Today in AI: OpenAI’s developer tools, Meta’s glasses, and Claude’s new trick
đź‘‹ Hello hello,
Today’s AI headlines aren’t about fancy benchmarks — they’re about ecosystem building, platform strategy, and tangible product shifts that will shape how you use AI this week.
OpenAI just opened the door for developers to submit apps that run inside ChatGPT. Google’s CEO revealed what the company really thought when ChatGPT launched before its own AI chatbot. And Meta’s AI glasses update makes real-world conversations easier to follow in noisy environments.
Let’s get into it.
🔥🔥🔥 Three big updates
OpenAI announced that developers can officially submit apps for review and publication in the ChatGPT app directory. This means app experiences that extend conversation with real actions — like scheduling, search, or commerce workflows — can soon become discoverable right inside ChatGPT.
The platform includes guidance, UI components, and a developer quickstart to help teams build higher-quality integrations.

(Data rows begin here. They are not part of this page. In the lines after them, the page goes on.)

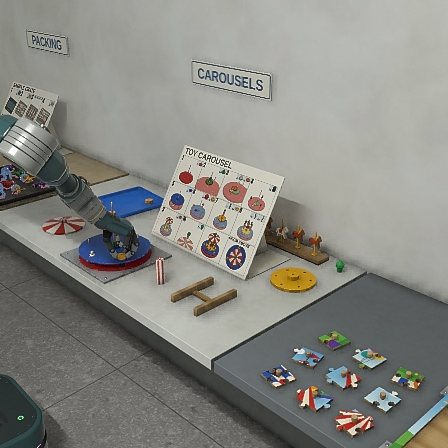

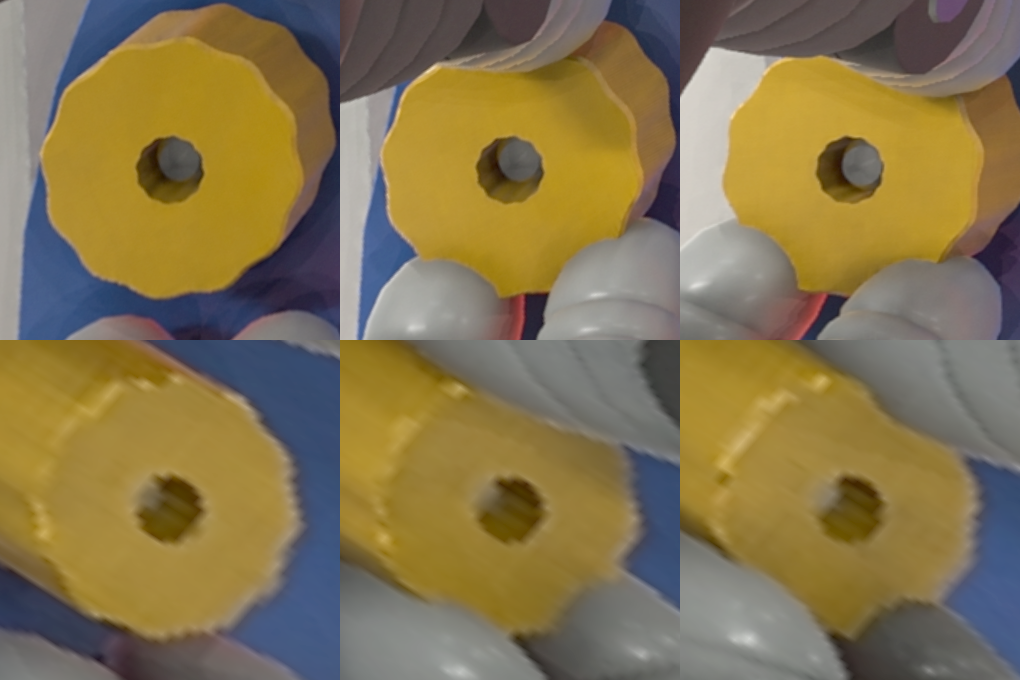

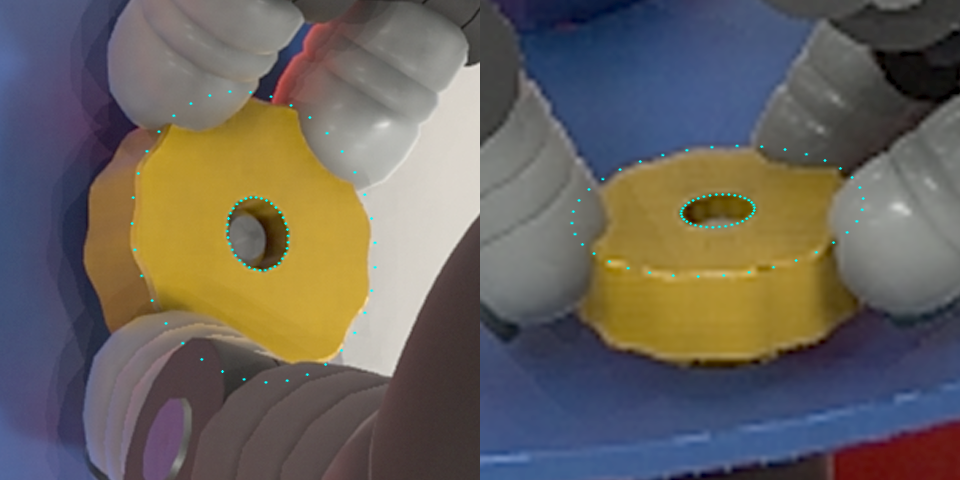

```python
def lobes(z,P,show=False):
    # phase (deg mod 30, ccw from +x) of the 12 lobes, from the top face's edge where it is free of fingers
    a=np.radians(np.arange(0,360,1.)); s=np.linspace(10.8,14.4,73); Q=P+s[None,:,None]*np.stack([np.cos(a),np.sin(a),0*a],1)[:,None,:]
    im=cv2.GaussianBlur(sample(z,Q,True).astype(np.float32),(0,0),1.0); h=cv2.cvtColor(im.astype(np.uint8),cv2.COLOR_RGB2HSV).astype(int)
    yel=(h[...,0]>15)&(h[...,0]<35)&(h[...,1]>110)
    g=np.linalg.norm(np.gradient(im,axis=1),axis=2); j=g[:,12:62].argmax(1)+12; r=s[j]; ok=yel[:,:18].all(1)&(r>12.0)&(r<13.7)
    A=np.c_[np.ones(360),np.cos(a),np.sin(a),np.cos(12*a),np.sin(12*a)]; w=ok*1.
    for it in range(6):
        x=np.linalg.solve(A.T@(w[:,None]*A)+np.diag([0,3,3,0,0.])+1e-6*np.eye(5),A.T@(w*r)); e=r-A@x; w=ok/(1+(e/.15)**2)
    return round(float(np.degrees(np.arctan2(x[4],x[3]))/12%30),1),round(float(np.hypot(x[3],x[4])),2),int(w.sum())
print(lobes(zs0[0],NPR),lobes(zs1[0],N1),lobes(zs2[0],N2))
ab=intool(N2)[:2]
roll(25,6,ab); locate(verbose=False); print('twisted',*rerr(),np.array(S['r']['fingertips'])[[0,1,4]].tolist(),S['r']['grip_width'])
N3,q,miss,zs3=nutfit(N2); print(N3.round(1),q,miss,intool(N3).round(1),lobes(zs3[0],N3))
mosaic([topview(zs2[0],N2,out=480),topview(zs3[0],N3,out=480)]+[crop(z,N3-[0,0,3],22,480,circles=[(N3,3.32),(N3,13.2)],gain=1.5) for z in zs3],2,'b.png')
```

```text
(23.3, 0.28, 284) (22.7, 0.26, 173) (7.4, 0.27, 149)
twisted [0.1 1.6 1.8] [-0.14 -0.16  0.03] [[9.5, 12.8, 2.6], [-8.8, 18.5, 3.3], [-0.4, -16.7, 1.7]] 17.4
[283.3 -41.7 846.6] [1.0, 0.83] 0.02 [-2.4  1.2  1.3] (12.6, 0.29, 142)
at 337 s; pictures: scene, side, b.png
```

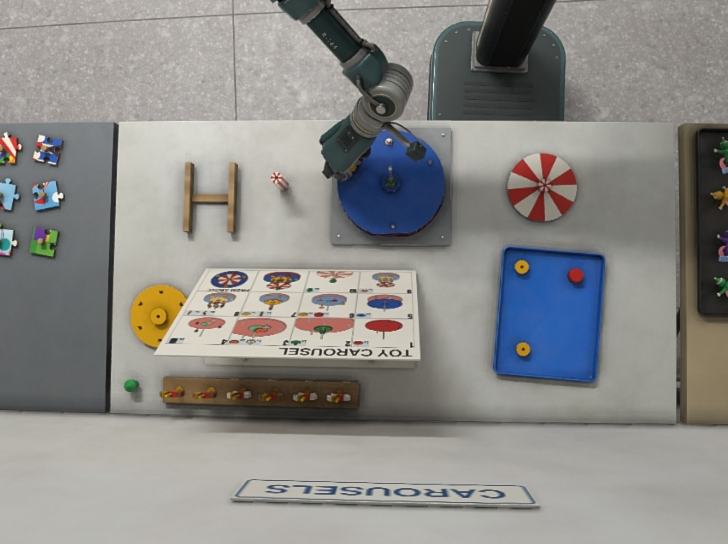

Google CEO Sundar Pichai publicly acknowledged that although Google had been building chatbot technology internally, OpenAI released ChatGPT first, forcing the company to reassess and accelerate its own AI roadmap.
Pichai shared this perspective while reflecting on how the industry shifted after ChatGPT’s launch — forcing even the biggest players to pivot rapidly.
Meta’s latest software refresh for its AI glasses adds conversation focus — a feature that amplifies the voice of the person you’re talking to, even in noisy environments. The update also includes tighter integration with Spotify and other companion experiences, making wearable AI more usable in everyday settings.
🔥🔥 Two tools worth trying
Kling AI updates
Kling AI just rolled out the 2.6 upgrade, bringing more precise motion control and expression capabilities to its video and image generation pipeline. Early users note smoother control over character gestures and finer detail in outputs — a practical boost for social creators and short-form video makers.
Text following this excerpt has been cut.